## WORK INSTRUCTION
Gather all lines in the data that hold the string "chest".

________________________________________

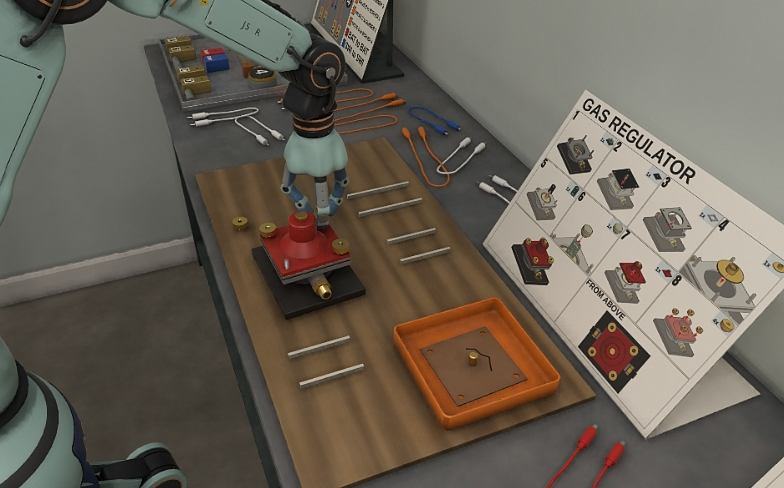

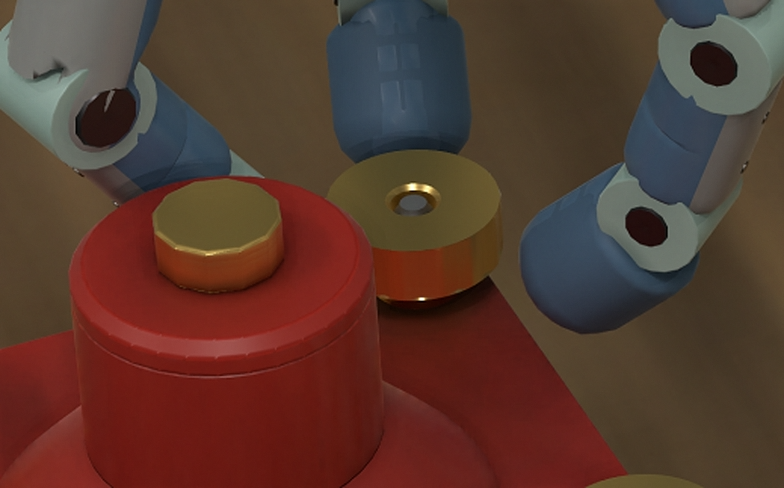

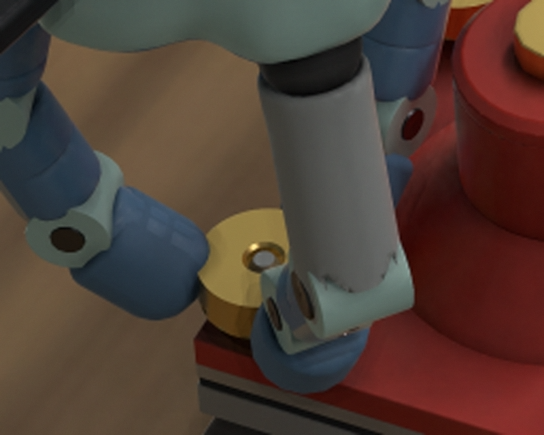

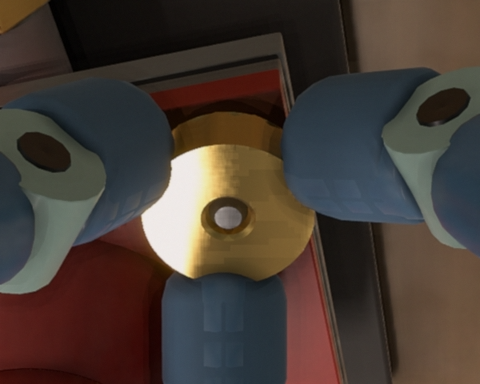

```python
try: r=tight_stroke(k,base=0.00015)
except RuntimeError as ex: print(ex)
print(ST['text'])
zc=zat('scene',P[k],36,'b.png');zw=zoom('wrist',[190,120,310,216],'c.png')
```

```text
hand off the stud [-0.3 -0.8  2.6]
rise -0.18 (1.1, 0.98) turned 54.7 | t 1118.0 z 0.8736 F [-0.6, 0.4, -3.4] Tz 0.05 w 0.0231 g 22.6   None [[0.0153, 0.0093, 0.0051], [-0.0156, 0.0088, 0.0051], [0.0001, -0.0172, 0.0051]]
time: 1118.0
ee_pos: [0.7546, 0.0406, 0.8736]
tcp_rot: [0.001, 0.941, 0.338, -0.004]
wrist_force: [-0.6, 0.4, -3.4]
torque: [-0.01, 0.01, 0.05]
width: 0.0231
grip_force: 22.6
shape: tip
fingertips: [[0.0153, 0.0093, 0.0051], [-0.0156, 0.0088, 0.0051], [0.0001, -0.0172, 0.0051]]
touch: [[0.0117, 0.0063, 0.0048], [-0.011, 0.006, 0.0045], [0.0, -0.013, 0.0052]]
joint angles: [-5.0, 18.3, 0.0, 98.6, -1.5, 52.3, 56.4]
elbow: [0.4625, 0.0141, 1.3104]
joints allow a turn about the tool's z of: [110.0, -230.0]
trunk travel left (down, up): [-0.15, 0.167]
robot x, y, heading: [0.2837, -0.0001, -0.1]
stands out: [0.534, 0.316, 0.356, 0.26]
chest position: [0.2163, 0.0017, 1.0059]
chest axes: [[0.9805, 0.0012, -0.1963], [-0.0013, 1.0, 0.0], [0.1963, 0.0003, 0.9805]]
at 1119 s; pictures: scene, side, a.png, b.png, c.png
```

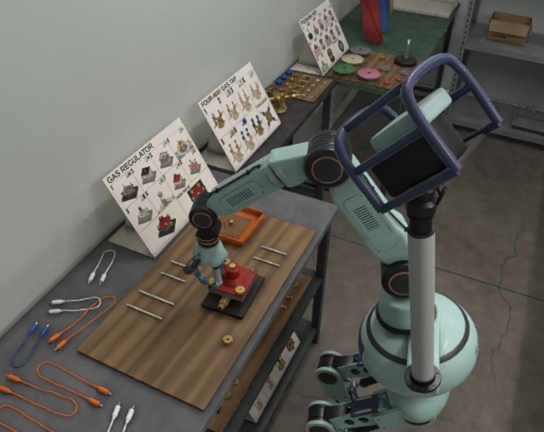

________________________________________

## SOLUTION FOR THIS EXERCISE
chest position: [0.2163, 0.0017, 1.0059]
chest axes: [[0.9805, 0.0012, -0.1963], [-0.0013, 1.0, 0.0], [0.1963, 0.0003, 0.9805]]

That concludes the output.